Thanks for the summary that you posted. I have read it carefully and
found a phrase, "an isolated one application like that so far", that
effectively says that this legal issue regarding communications to
sanctioned entities is *new*. Could you please recheck that it is
indeed the case? The question formally arises because there are Alt
Linux representatives on the list already, and I do not know if there
are US sanctions against them. To any Russian lawyers that might want
to jail me because of this question: go away, this question is not to
be interpreted as my endorsement of any sanctions.

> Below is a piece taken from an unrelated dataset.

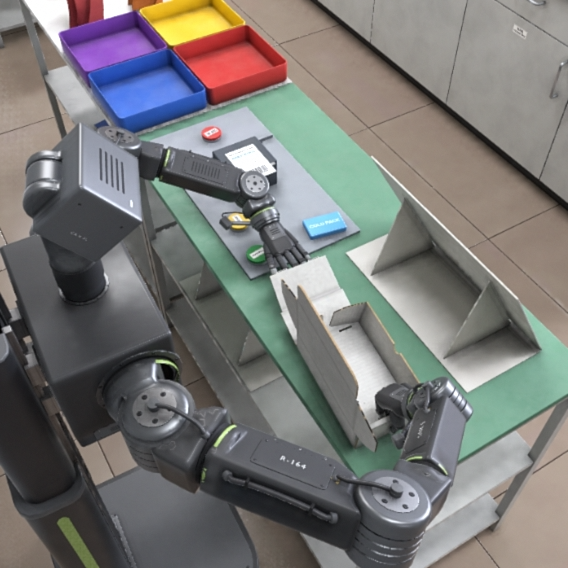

Also, Igor has communicated an important note about the mandatory
disclosure of vulnerabilities to the Chinese government. Therefore, a
question arises: is the Chinese government the only one that requires
this? Can existing list members certify that they do not have any
requirement placed upon them by the applicable laws to disclose the
postings beyond what is permitted by the list policy - i.e., "at
anywhere beyond the need-to-know within your distro's team"?

On Sun, Dec 24, 2023 at 2:50 AM Igor Seletskiy <i@...udlinux.com> wrote:
>
> Alexander,
>
> Thank you very much for doing the research and the summary.
> There is another point that I am concerned about.
> Based on what I know, in 2021, China passed a legislature that requires
> people to disclose vulnerabilities to the Chinese government within 2 days.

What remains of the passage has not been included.